Catalina
Norfolk House, Lambeth, 12 de julio de 1540
Ya está. Ha tardado seis días. El rey se ha librado de su reina, a la que desposó legalmente, de manera que ya puede casarse conmigo. Mi abuela dice que he de prepararme para ocupar el puesto más importante que existe en este reino y pensar qué damas de compañía voy a elegir para que me sirvan, y a quién voy a premiar con los puestos y honorarios que tengo a mi disposición. No albergo ninguna duda respecto de que en primer lugar serán mis parientes Howard. Mi tío dice que no debo olvidarme de pedirle consejo para todas las cosas y no ser una tonta mujerzuela como mi prima Ana. ¡Y que no debo olvidar lo que le sucedió a ella! Como si no fuera a acordarme.

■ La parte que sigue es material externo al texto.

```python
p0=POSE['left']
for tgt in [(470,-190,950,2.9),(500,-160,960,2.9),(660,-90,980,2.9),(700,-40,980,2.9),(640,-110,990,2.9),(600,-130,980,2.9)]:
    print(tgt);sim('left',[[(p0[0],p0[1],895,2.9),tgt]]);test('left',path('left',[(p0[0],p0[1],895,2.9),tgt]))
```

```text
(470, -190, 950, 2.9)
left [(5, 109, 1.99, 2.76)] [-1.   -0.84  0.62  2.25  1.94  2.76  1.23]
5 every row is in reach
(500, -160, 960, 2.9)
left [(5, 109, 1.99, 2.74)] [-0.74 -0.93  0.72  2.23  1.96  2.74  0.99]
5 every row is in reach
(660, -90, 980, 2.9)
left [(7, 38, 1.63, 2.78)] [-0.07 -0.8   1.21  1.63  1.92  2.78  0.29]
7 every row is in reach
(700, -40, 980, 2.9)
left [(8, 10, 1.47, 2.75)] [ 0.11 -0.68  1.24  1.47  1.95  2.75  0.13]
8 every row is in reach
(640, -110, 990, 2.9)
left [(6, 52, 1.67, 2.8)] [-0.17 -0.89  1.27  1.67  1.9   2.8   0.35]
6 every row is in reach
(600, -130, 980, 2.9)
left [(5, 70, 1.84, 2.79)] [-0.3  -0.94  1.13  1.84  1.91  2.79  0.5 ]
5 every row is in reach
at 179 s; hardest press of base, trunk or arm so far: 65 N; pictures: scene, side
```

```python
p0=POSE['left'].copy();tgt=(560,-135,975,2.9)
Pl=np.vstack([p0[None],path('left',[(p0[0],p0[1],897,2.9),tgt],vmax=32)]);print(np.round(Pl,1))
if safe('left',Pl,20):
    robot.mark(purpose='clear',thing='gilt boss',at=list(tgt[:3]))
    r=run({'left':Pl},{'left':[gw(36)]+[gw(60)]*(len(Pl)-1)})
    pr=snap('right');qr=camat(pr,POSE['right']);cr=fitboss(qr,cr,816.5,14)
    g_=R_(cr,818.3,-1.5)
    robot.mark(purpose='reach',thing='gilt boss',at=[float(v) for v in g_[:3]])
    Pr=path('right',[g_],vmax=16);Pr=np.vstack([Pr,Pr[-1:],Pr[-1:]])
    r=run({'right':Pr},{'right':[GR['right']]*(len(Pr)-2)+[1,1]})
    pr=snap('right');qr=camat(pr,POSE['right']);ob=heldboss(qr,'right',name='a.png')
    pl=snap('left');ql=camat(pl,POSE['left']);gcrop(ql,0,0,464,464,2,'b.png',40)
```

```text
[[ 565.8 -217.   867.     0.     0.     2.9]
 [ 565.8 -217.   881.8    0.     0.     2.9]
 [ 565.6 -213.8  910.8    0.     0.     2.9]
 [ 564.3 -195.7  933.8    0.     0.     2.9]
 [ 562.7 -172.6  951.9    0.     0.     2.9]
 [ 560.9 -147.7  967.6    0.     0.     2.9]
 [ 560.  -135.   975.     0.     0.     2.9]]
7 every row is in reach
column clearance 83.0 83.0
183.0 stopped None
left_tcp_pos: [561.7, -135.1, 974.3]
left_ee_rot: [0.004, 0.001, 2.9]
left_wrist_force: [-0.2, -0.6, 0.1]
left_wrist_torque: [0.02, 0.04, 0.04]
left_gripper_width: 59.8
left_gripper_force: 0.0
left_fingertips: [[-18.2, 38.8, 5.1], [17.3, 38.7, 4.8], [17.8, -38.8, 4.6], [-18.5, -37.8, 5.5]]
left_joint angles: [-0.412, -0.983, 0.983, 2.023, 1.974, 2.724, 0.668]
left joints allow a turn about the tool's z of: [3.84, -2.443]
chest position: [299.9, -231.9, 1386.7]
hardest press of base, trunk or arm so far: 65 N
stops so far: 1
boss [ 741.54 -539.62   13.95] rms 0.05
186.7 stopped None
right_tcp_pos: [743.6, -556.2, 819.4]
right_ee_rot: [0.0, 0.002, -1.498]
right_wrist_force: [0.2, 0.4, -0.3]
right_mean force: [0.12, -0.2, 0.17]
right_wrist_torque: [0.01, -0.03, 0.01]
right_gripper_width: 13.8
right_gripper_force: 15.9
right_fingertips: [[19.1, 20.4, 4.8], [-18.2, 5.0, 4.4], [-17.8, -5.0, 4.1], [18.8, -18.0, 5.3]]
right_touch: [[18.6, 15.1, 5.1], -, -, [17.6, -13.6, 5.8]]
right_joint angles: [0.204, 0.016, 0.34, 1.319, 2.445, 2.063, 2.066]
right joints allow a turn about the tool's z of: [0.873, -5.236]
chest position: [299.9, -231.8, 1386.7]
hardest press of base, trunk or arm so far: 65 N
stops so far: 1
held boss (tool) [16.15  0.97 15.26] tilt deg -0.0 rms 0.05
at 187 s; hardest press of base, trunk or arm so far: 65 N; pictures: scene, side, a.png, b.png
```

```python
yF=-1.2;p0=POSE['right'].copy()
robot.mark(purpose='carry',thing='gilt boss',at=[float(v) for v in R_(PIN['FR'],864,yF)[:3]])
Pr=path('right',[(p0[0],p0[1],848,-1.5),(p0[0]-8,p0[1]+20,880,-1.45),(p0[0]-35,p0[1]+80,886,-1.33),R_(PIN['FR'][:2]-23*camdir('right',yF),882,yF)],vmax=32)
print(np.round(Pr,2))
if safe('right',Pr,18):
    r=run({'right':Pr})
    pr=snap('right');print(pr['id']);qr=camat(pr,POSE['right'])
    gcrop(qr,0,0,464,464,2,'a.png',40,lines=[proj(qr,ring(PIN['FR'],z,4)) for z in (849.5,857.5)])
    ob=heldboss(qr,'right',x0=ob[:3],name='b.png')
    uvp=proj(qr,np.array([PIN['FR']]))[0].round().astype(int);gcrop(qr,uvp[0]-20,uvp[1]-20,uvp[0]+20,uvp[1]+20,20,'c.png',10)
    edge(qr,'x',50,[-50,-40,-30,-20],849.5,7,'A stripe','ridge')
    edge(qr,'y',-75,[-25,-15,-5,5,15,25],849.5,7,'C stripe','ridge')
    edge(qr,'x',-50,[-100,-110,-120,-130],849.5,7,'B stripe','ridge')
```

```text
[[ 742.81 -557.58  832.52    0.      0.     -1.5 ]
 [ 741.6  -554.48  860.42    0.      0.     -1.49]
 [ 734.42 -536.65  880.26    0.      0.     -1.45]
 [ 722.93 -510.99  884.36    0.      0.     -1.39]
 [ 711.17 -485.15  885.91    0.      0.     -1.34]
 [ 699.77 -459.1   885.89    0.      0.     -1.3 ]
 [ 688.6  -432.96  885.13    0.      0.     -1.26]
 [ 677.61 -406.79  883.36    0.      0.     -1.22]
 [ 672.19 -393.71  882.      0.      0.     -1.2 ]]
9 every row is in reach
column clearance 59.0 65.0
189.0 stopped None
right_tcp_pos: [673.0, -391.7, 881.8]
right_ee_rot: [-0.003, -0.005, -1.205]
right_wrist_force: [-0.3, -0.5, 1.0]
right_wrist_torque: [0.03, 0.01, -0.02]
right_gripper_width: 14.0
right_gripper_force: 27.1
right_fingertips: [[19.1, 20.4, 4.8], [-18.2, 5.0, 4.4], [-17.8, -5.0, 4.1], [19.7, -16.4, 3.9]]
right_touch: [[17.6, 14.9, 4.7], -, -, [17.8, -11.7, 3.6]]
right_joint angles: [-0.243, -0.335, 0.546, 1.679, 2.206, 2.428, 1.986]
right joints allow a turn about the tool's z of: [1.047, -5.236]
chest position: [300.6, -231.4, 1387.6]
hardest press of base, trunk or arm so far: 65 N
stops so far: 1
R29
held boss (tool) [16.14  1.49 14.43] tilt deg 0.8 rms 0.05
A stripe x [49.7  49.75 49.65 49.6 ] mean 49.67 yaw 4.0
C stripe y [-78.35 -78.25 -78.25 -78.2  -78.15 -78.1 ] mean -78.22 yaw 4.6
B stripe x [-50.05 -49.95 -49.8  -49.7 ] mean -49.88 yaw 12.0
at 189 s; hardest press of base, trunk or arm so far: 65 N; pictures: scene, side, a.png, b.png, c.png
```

He mirado al rey de reojo por debajo de las pestañas, le he sonreído, le he hecho una reverencia inclinándome hacia adelante para que pudiera ver mis senos, y me he puesto la cofia muy hacia atrás para dejar ver mi rostro. Ahora resulta que todo ha ido más de prisa de lo que podría haber imaginado, todo está ocurriendo demasiado de prisa. Todo está ocurriendo con independencia de que yo lo quiera o no.
Deseo casarme con el rey Enrique de Inglaterra. A la reina Ana la han dejado a un lado. No puede salvarla nada, nada puede frenar al rey, nada puede salvarme a mí… Ay, no debería haber dicho eso. Debería haber dicho que nada puede impedirme que sea dichosa. Eso es lo que quería decir: que nada puede impedirme que sea dichosa. El rey me llama su rosa. Me llama su rosa sin espinas. Cada vez que lo dice pienso que es justamente el apodo cariñoso con que podría llamar un padre a su hija. No es el apodo que da un amante. No lo es en absoluto.